Traktat Perdagangan Senjata PBB Mulai Berlaku, Indonesia Abstain

Dalam foto tertanggal 2/4/2013 ini para delegasi PBB menyambut disahkannya traktat PBB mengenai perdagangan senjata konvensional di markas PBB New York.

Perjanjian penting mengatur perdagangan senjata global mulai berlaku Rabu (24/12), sebuah kemajuan yang disambut PBB dan para aktivis untuk mencegah penjualan senjata kepada diktator, teroris dan pelanggar HAM. Pada saat perjanjian tersebut disahkan hampir dua tahun lalu, Indonesia abstain.

Sekretaris-Jendral PBB Ban Ki-moon mengatakan perjanjian itu – yang mulai berlaku kurang dari dua tahun sejak disahkan oleh Majelis Umum PBB – mencerminkan komitmen negara, organisasi internasional dan masyarakat madani untuk “menghentikan penjualan senjata secara tidak bertanggungjawab.”

Perjanjian itu mewajibkan semua negara yang telah meratifikasinya untuk membentuk peraturan nasional yang mengawasi perdagangan senjata konvensional dan komponennya serta mengatur para makelar senjata.
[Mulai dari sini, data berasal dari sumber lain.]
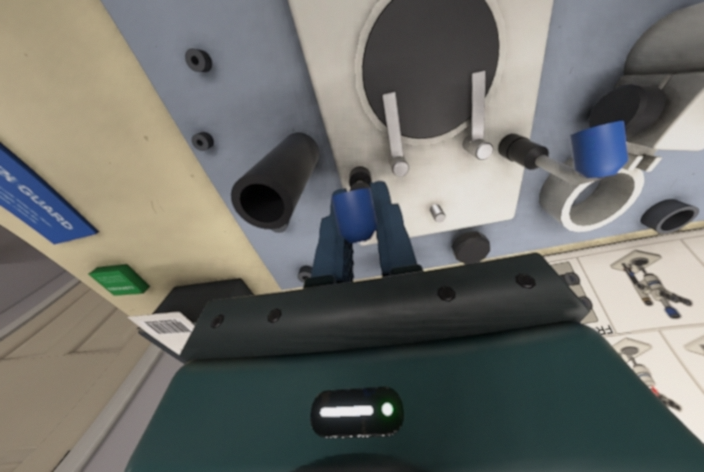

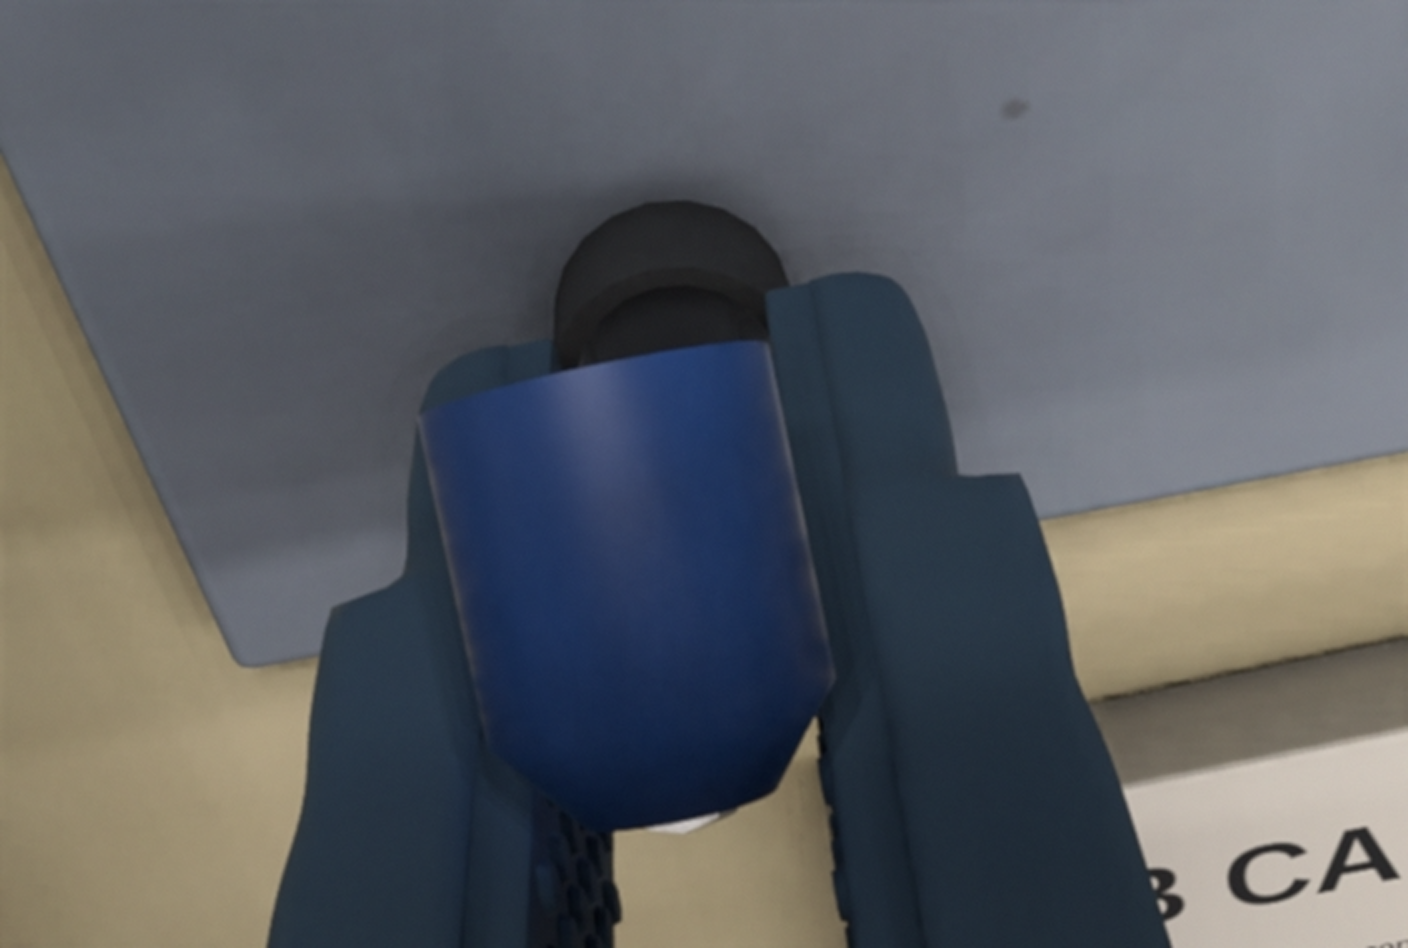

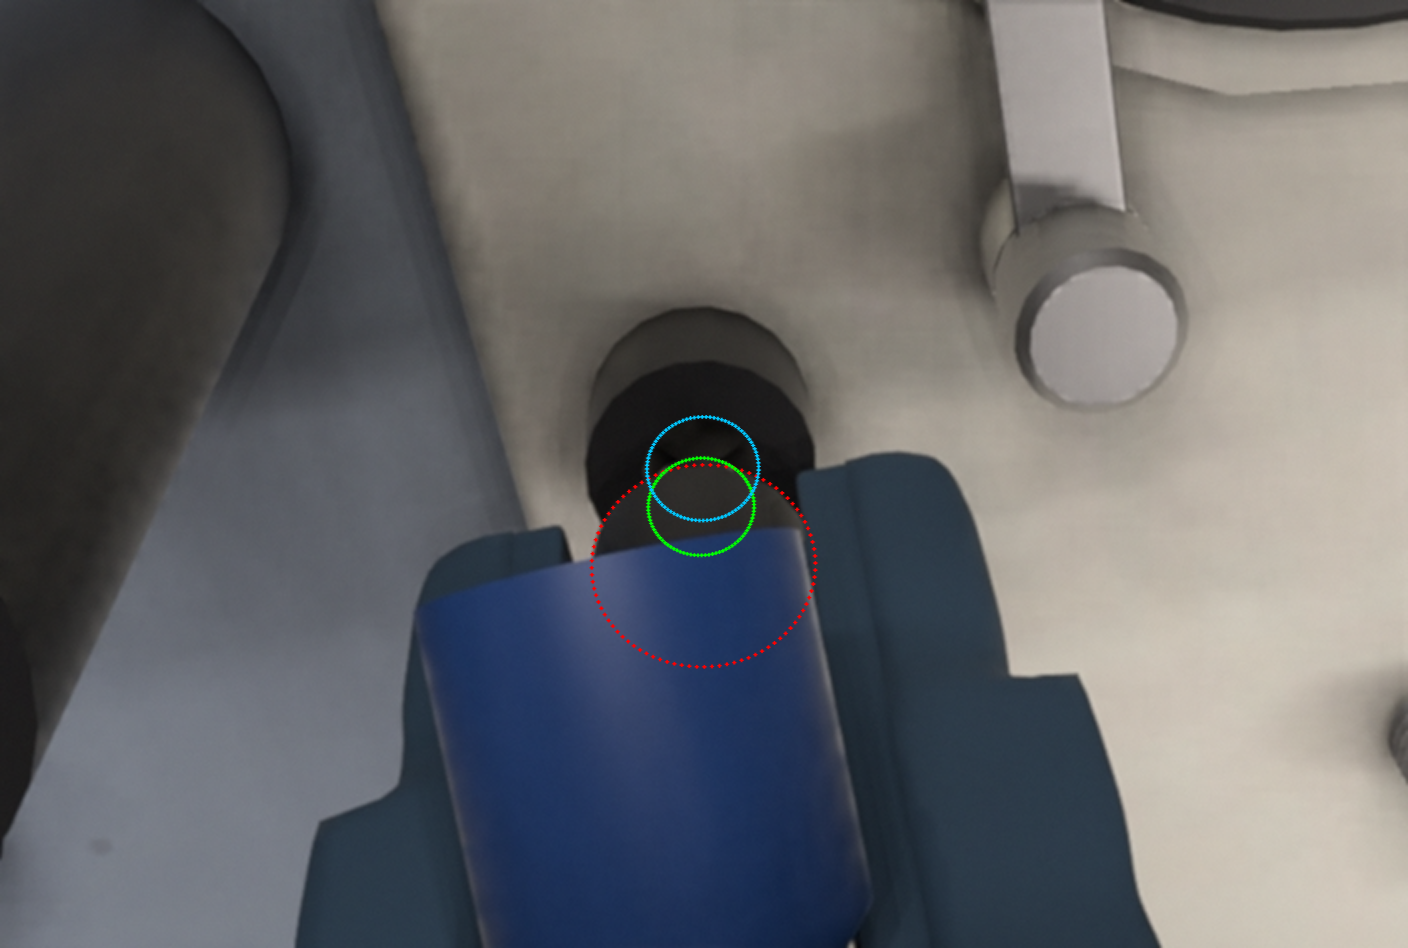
Perjanjian itu tidak mengatur penggunaan senjata secara domestik di sebuah negara.

Sejumlah 60 negara telah meratifikasi perjanjian itu dan 68 lainnya, termasuk Amerika, telah menandatanganinya.
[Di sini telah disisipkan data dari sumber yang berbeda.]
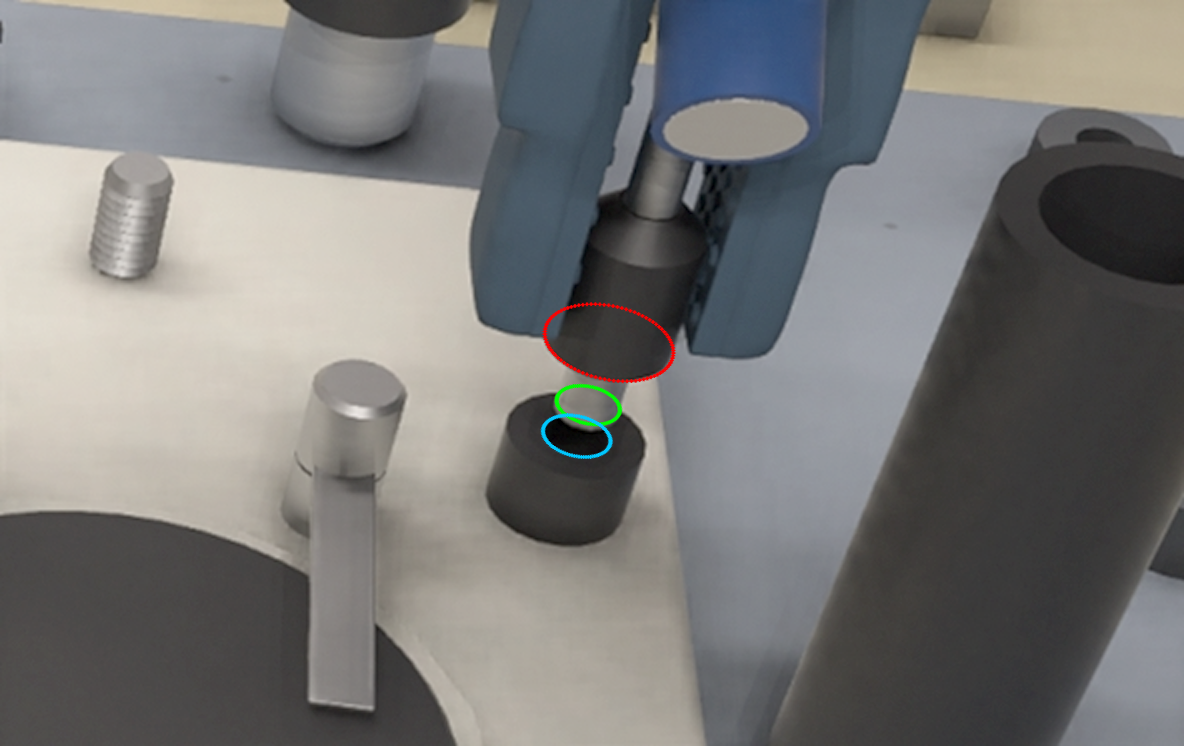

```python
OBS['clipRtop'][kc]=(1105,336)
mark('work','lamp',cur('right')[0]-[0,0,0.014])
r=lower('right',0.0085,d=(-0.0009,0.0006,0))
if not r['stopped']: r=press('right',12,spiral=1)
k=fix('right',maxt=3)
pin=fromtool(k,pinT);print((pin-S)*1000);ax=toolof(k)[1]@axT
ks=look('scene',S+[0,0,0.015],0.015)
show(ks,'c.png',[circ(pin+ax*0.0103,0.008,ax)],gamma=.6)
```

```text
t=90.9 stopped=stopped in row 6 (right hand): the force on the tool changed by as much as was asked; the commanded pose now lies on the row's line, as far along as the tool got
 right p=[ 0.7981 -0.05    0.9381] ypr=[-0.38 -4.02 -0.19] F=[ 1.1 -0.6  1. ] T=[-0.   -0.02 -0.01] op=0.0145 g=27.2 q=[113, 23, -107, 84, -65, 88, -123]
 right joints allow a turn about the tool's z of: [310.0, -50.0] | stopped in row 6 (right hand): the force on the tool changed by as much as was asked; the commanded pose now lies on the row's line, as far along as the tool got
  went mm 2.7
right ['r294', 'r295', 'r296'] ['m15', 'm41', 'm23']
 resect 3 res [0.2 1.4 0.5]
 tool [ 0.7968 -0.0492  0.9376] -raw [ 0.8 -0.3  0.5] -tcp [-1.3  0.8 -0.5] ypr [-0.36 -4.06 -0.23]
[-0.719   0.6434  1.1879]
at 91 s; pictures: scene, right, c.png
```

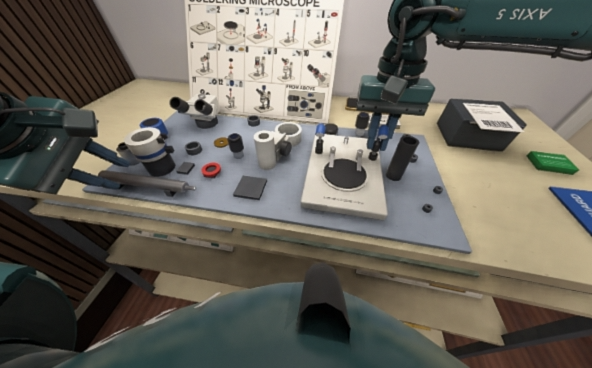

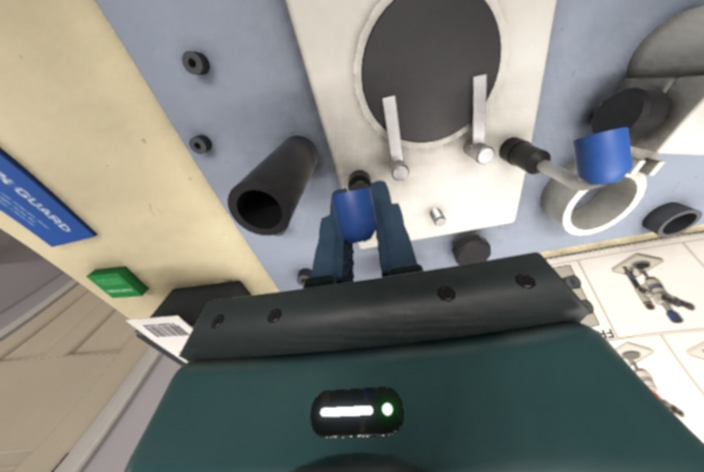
Indonesia abstain dalam voting atas perjanjian itu karena ada ketentuan yang bertentangan dengan UU industri pertahanan. UU itu mengatakan Indonesia hanya boleh membeli senjata dari eksportir yang bisa menjamin tidak akan ada embargo berdasarkan situasi politik pada masa tertentu ataupun pembatasan tentang penggunaan senjata itu.

Berdasarkan perjanjian PBB itu, eksportir senjata bertanggungjawab mengkaji catatan HAM negara importir.

Eksportir senjata utama dunia seperti China dan Rusia juga abstain.